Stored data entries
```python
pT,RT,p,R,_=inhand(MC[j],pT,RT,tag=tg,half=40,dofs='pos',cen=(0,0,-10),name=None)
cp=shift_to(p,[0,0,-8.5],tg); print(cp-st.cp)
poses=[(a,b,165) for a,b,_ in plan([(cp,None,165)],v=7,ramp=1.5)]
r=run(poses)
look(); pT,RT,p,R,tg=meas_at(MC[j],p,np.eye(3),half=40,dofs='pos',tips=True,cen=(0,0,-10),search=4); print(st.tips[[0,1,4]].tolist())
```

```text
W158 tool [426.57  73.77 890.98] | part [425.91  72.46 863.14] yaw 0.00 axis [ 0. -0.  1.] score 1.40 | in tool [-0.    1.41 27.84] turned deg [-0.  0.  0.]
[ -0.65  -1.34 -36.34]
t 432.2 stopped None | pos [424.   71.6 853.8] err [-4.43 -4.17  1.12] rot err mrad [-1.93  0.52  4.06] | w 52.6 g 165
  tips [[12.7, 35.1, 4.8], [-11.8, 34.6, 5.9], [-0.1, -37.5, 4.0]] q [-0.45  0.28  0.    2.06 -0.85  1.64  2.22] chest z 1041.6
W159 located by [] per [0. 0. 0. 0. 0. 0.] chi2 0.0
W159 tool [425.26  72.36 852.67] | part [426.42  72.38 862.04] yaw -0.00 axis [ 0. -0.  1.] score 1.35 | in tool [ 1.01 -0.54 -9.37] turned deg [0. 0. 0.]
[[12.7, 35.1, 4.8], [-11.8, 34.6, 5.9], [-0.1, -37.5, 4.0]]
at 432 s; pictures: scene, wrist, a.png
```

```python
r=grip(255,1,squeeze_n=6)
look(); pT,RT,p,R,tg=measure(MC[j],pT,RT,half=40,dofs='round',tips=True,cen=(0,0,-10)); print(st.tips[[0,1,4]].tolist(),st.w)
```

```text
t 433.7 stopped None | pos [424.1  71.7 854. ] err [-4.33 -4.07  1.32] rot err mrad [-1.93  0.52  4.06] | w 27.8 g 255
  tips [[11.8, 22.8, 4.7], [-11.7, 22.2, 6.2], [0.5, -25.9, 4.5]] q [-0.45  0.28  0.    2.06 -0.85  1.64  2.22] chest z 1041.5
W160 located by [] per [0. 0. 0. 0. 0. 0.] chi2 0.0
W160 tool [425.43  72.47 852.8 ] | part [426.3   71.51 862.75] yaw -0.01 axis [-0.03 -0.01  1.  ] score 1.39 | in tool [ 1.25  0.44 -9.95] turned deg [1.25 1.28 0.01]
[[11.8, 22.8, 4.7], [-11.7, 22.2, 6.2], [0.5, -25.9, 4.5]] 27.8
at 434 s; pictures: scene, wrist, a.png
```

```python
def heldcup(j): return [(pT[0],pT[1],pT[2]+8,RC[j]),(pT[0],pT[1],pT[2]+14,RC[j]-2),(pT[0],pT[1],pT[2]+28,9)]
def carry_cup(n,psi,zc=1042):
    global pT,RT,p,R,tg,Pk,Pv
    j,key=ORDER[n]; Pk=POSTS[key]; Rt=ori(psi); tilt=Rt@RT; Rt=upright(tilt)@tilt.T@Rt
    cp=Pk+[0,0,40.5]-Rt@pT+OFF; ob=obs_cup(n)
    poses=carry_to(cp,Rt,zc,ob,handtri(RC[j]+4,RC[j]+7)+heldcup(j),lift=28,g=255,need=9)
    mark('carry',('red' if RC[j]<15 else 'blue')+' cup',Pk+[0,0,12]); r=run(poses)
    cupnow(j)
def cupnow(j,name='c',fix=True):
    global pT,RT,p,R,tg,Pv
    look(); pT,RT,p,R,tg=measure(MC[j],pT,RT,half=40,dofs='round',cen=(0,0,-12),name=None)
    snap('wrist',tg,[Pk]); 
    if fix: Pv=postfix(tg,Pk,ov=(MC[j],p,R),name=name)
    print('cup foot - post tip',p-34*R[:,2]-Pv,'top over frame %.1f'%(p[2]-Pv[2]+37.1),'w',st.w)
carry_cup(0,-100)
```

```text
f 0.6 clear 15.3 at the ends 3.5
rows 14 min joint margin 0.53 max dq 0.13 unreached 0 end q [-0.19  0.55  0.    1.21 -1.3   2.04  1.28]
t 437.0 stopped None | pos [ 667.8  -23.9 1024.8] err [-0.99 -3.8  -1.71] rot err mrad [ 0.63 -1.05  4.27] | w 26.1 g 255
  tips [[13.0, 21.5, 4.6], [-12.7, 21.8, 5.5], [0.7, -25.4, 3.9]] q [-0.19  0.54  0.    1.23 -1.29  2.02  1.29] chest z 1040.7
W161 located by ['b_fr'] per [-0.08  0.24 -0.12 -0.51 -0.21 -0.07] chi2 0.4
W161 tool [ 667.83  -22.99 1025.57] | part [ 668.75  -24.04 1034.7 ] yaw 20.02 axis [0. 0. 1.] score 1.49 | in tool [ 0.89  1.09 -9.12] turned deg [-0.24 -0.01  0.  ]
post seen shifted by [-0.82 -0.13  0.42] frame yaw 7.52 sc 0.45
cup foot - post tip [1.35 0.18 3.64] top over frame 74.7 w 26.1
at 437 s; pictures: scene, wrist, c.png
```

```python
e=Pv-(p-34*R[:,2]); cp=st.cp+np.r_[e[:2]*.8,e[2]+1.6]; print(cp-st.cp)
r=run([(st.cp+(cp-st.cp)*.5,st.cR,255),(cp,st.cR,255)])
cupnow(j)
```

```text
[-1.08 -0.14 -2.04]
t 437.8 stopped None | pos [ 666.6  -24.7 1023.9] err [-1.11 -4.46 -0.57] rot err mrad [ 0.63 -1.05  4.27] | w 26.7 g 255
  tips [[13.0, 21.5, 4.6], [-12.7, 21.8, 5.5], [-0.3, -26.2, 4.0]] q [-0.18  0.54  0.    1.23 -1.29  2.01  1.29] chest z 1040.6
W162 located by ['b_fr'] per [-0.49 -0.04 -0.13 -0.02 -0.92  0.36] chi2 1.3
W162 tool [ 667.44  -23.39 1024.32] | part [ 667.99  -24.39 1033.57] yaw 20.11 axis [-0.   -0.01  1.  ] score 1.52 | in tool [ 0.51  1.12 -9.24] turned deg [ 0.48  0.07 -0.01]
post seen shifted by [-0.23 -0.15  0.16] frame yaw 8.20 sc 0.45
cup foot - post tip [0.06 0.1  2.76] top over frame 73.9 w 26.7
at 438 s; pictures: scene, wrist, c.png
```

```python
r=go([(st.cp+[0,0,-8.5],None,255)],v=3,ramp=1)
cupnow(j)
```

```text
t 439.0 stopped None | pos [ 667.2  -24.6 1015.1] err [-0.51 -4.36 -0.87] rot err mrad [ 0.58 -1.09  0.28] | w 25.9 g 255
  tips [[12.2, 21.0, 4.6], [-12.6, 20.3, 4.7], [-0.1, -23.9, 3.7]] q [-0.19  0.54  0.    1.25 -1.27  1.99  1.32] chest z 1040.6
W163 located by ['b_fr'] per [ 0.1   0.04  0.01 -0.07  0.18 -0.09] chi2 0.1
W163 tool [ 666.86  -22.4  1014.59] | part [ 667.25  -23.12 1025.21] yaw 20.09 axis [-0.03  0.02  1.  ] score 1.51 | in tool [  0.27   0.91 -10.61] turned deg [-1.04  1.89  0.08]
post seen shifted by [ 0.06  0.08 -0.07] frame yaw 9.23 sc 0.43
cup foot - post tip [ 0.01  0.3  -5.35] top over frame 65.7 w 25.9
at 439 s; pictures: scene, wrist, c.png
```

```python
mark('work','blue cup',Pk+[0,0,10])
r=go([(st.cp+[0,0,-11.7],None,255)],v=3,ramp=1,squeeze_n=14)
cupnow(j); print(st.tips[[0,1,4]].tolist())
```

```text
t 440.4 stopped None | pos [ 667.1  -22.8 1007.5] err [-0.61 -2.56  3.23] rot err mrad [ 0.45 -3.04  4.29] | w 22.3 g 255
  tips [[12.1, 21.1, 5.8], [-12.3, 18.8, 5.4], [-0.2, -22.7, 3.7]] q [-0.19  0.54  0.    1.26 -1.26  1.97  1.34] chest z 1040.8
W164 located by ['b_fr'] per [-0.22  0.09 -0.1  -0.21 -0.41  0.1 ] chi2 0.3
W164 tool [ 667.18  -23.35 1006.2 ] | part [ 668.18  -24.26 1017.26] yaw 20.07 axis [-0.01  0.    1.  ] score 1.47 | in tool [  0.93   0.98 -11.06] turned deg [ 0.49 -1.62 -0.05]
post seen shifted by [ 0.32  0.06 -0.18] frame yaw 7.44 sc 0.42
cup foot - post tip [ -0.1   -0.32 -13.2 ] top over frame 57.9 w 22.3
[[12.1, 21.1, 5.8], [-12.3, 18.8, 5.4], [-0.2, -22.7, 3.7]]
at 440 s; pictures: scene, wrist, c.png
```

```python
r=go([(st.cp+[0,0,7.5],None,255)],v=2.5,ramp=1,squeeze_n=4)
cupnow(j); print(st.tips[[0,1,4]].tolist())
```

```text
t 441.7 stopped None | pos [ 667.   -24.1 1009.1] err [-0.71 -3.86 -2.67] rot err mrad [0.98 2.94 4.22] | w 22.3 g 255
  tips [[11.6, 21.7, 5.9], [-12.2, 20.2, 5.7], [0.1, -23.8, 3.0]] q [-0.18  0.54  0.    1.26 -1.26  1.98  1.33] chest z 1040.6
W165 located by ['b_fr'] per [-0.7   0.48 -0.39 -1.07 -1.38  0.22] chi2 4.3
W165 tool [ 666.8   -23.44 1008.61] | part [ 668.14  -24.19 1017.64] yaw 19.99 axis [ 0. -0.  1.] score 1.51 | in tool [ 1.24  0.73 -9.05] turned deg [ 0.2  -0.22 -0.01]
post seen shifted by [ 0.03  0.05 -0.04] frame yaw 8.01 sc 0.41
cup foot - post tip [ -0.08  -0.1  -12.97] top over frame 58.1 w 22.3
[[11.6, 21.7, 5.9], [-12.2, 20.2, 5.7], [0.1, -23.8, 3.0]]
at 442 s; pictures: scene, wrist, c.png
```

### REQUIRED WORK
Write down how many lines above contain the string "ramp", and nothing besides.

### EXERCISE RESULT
4